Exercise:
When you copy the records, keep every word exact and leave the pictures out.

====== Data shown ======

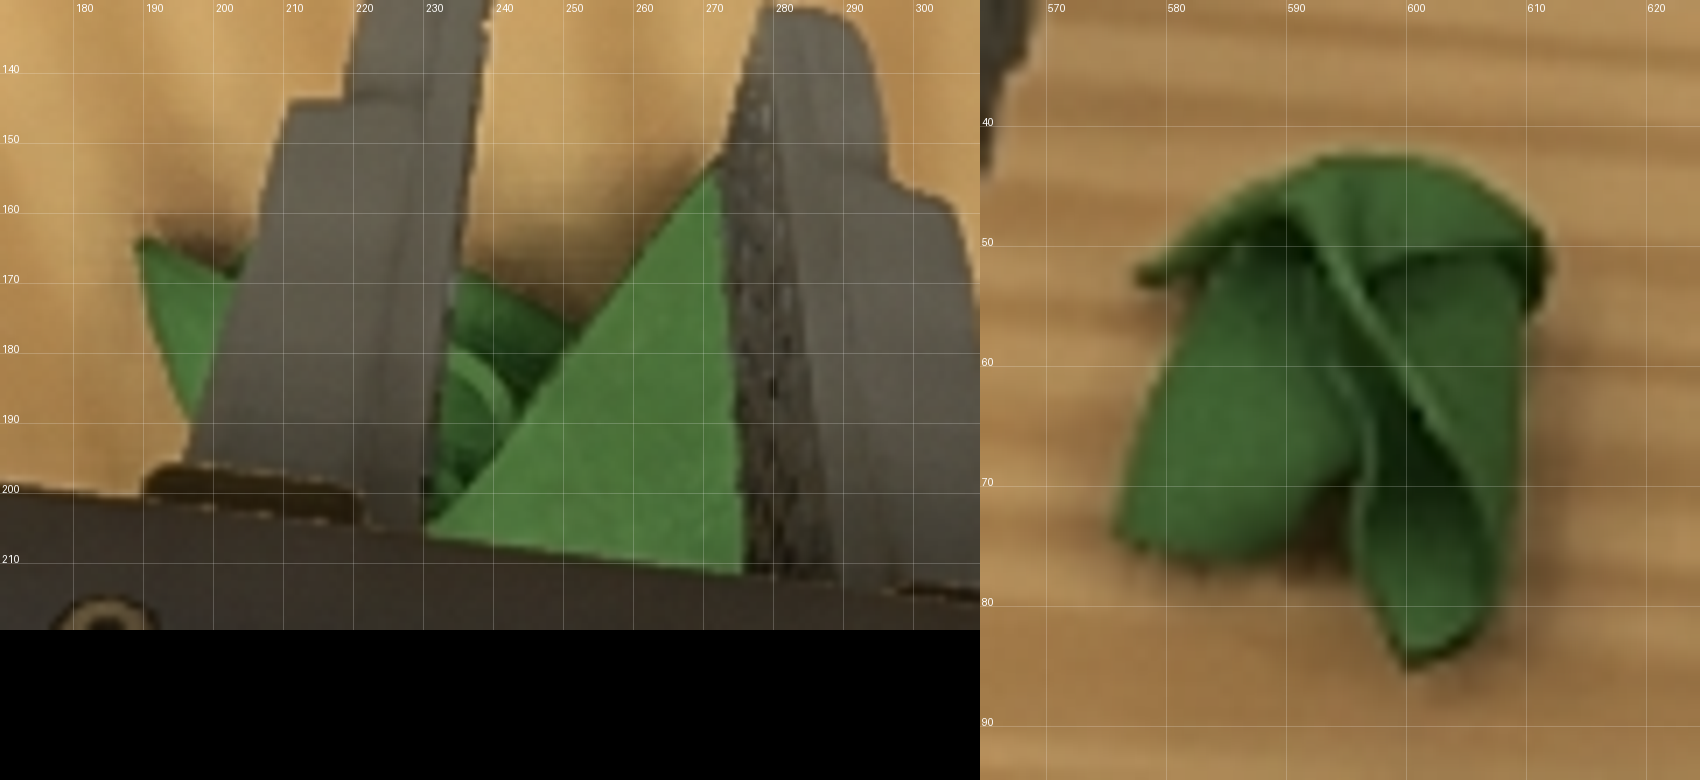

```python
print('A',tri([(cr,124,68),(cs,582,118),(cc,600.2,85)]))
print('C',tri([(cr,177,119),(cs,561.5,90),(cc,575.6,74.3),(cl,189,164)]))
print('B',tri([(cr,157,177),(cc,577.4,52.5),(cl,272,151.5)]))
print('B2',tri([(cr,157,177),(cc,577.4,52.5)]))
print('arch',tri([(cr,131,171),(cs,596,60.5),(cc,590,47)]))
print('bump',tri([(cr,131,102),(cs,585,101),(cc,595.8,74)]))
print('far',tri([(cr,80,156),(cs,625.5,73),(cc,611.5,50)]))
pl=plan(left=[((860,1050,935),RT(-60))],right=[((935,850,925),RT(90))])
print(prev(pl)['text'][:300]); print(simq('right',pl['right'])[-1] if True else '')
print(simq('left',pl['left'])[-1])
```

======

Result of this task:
```python
print('A',tri([(cr,124,68),(cs,582,118),(cc,600.2,85)]))
print('C',tri([(cr,177,119),(cs,561.5,90),(cc,575.6,74.3),(cl,189,164)]))
print('B',tri([(cr,157,177),(cc,577.4,52.5),(cl,272,151.5)]))
print('B2',tri([(cr,157,177),(cc,577.4,52.5)]))
print('arch',tri([(cr,131,171),(cs,596,60.5),(cc,590,47)]))
print('bump',tri([(cr,131,102),(cs,585,101),(cc,595.8,74)]))
print('far',tri([(cr,80,156),(cs,625.5,73),(cc,611.5,50)]))
pl=plan(left=[((860,1050,935),RT(-60))],right=[((935,850,925),RT(90))])
print(prev(pl)['text'][:300]); print(simq('right',pl['right'])[-1] if True else '')
print(simq('left',pl['left'])[-1])
```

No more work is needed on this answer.